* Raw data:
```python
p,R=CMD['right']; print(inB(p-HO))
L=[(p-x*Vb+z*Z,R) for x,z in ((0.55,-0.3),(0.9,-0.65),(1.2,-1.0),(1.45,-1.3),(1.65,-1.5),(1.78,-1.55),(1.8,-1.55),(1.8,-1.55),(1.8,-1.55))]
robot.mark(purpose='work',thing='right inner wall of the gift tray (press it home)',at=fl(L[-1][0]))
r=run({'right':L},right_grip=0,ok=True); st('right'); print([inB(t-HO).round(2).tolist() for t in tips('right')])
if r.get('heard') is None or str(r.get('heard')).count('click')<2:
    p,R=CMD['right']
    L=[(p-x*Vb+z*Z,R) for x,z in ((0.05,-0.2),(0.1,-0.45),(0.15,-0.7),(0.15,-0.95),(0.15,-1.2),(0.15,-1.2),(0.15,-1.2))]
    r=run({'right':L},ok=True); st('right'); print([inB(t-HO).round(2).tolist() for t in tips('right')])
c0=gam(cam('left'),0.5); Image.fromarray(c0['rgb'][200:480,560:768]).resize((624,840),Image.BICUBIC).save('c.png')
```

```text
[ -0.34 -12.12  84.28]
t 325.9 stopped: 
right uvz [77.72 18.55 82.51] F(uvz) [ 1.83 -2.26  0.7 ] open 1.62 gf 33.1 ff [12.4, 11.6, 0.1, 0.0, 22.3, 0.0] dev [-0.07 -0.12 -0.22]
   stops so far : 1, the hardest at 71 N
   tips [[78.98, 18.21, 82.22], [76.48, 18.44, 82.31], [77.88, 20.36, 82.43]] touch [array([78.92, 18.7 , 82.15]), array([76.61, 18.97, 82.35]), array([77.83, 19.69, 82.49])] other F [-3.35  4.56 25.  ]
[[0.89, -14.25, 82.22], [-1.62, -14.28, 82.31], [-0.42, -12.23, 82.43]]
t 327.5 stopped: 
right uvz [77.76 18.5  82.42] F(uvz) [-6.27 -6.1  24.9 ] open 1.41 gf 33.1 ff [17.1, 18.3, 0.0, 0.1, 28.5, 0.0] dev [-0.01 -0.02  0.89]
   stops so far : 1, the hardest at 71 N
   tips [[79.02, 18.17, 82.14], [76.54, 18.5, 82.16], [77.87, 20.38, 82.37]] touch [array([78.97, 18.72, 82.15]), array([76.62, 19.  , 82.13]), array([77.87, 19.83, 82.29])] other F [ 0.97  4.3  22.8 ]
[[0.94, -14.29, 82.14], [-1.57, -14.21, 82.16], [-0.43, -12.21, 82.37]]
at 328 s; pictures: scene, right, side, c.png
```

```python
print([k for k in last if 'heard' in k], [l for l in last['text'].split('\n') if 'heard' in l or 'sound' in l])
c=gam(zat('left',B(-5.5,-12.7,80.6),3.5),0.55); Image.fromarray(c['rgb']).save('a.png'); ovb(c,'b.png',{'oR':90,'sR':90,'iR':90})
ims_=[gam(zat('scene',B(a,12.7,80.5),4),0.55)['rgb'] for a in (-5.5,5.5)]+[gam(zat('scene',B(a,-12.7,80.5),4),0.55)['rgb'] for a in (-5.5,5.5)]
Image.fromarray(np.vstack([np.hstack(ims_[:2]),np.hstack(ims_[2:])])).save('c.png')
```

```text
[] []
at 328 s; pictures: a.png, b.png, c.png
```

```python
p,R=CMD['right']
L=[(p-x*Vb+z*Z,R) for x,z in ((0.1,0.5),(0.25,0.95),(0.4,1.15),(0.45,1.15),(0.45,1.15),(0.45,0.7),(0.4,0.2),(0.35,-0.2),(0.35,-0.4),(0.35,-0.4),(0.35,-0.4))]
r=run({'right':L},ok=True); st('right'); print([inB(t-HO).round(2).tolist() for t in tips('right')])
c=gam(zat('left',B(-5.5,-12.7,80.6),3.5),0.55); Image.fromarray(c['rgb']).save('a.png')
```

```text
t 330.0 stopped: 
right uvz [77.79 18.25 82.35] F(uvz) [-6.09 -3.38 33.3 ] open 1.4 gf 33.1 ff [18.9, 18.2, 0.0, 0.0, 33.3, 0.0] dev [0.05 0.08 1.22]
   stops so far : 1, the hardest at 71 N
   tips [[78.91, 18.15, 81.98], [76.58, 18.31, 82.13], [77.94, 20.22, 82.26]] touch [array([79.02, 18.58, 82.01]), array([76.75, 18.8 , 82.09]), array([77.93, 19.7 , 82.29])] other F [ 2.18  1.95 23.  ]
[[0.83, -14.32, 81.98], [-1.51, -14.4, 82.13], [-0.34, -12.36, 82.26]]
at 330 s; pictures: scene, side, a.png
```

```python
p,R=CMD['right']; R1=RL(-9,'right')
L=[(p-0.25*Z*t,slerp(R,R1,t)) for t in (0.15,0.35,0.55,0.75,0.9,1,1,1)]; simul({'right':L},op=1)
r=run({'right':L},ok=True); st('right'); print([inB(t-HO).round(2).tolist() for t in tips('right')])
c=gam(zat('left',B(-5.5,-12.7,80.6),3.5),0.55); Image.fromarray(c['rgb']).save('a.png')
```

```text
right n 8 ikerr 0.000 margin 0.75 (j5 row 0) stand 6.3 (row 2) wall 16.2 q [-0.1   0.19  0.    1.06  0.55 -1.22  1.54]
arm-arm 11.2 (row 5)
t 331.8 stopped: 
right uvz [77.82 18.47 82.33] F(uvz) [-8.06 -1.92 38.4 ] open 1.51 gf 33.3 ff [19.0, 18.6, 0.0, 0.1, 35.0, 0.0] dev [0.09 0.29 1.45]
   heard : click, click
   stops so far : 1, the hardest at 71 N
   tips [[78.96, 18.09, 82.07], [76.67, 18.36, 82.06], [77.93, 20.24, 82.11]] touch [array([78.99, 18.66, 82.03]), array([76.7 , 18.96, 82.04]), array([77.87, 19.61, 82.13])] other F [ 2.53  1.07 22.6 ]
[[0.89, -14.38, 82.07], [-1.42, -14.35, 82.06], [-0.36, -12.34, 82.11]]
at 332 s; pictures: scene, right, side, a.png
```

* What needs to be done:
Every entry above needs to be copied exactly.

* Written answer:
```python
p,R=CMD['right']; print(inB(p-HO))
L=[(p-x*Vb+z*Z,R) for x,z in ((0.55,-0.3),(0.9,-0.65),(1.2,-1.0),(1.45,-1.3),(1.65,-1.5),(1.78,-1.55),(1.8,-1.55),(1.8,-1.55),(1.8,-1.55))]
robot.mark(purpose='work',thing='right inner wall of the gift tray (press it home)',at=fl(L[-1][0]))
r=run({'right':L},right_grip=0,ok=True); st('right'); print([inB(t-HO).round(2).tolist() for t in tips('right')])
if r.get('heard') is None or str(r.get('heard')).count('click')<2:
    p,R=CMD['right']
    L=[(p-x*Vb+z*Z,R) for x,z in ((0.05,-0.2),(0.1,-0.45),(0.15,-0.7),(0.15,-0.95),(0.15,-1.2),(0.15,-1.2),(0.15,-1.2))]
    r=run({'right':L},ok=True); st('right'); print([inB(t-HO).round(2).tolist() for t in tips('right')])
c0=gam(cam('left'),0.5); Image.fromarray(c0['rgb'][200:480,560:768]).resize((624,840),Image.BICUBIC).save('c.png')
```

```text
[ -0.34 -12.12  84.28]
t 325.9 stopped: 
right uvz [77.72 18.55 82.51] F(uvz) [ 1.83 -2.26  0.7 ] open 1.62 gf 33.1 ff [12.4, 11.6, 0.1, 0.0, 22.3, 0.0] dev [-0.07 -0.12 -0.22]
   stops so far : 1, the hardest at 71 N
   tips [[78.98, 18.21, 82.22], [76.48, 18.44, 82.31], [77.88, 20.36, 82.43]] touch [array([78.92, 18.7 , 82.15]), array([76.61, 18.97, 82.35]), array([77.83, 19.69, 82.49])] other F [-3.35  4.56 25.  ]
[[0.89, -14.25, 82.22], [-1.62, -14.28, 82.31], [-0.42, -12.23, 82.43]]
t 327.5 stopped: 
right uvz [77.76 18.5  82.42] F(uvz) [-6.27 -6.1  24.9 ] open 1.41 gf 33.1 ff [17.1, 18.3, 0.0, 0.1, 28.5, 0.0] dev [-0.01 -0.02  0.89]
   stops so far : 1, the hardest at 71 N
   tips [[79.02, 18.17, 82.14], [76.54, 18.5, 82.16], [77.87, 20.38, 82.37]] touch [array([78.97, 18.72, 82.15]), array([76.62, 19.  , 82.13]), array([77.87, 19.83, 82.29])] other F [ 0.97  4.3  22.8 ]
[[0.94, -14.29, 82.14], [-1.57, -14.21, 82.16], [-0.43, -12.21, 82.37]]
at 328 s; pictures: scene, right, side, c.png
```

```python
print([k for k in last if 'heard' in k], [l for l in last['text'].split('\n') if 'heard' in l or 'sound' in l])
c=gam(zat('left',B(-5.5,-12.7,80.6),3.5),0.55); Image.fromarray(c['rgb']).save('a.png'); ovb(c,'b.png',{'oR':90,'sR':90,'iR':90})
ims_=[gam(zat('scene',B(a,12.7,80.5),4),0.55)['rgb'] for a in (-5.5,5.5)]+[gam(zat('scene',B(a,-12.7,80.5),4),0.55)['rgb'] for a in (-5.5,5.5)]
Image.fromarray(np.vstack([np.hstack(ims_[:2]),np.hstack(ims_[2:])])).save('c.png')
```

```text
[] []
at 328 s; pictures: a.png, b.png, c.png
```

```python
p,R=CMD['right']
L=[(p-x*Vb+z*Z,R) for x,z in ((0.1,0.5),(0.25,0.95),(0.4,1.15),(0.45,1.15),(0.45,1.15),(0.45,0.7),(0.4,0.2),(0.35,-0.2),(0.35,-0.4),(0.35,-0.4),(0.35,-0.4))]
r=run({'right':L},ok=True); st('right'); print([inB(t-HO).round(2).tolist() for t in tips('right')])
c=gam(zat('left',B(-5.5,-12.7,80.6),3.5),0.55); Image.fromarray(c['rgb']).save('a.png')
```

```text
t 330.0 stopped: 
right uvz [77.79 18.25 82.35] F(uvz) [-6.09 -3.38 33.3 ] open 1.4 gf 33.1 ff [18.9, 18.2, 0.0, 0.0, 33.3, 0.0] dev [0.05 0.08 1.22]
   stops so far : 1, the hardest at 71 N
   tips [[78.91, 18.15, 81.98], [76.58, 18.31, 82.13], [77.94, 20.22, 82.26]] touch [array([79.02, 18.58, 82.01]), array([76.75, 18.8 , 82.09]), array([77.93, 19.7 , 82.29])] other F [ 2.18  1.95 23.  ]
[[0.83, -14.32, 81.98], [-1.51, -14.4, 82.13], [-0.34, -12.36, 82.26]]
at 330 s; pictures: scene, side, a.png
```

```python
p,R=CMD['right']; R1=RL(-9,'right')
L=[(p-0.25*Z*t,slerp(R,R1,t)) for t in (0.15,0.35,0.55,0.75,0.9,1,1,1)]; simul({'right':L},op=1)
r=run({'right':L},ok=True); st('right'); print([inB(t-HO).round(2).tolist() for t in tips('right')])
c=gam(zat('left',B(-5.5,-12.7,80.6),3.5),0.55); Image.fromarray(c['rgb']).save('a.png')
```

```text
right n 8 ikerr 0.000 margin 0.75 (j5 row 0) stand 6.3 (row 2) wall 16.2 q [-0.1   0.19  0.    1.06  0.55 -1.22  1.54]
arm-arm 11.2 (row 5)
t 331.8 stopped: 
right uvz [77.82 18.47 82.33] F(uvz) [-8.06 -1.92 38.4 ] open 1.51 gf 33.3 ff [19.0, 18.6, 0.0, 0.1, 35.0, 0.0] dev [0.09 0.29 1.45]
   heard : click, click
   stops so far : 1, the hardest at 71 N
   tips [[78.96, 18.09, 82.07], [76.67, 18.36, 82.06], [77.93, 20.24, 82.11]] touch [array([78.99, 18.66, 82.03]), array([76.7 , 18.96, 82.04]), array([77.87, 19.61, 82.13])] other F [ 2.53  1.07 22.6 ]
[[0.89, -14.38, 82.07], [-1.42, -14.35, 82.06], [-0.36, -12.34, 82.11]]
at 332 s; pictures: scene, right, side, a.png
```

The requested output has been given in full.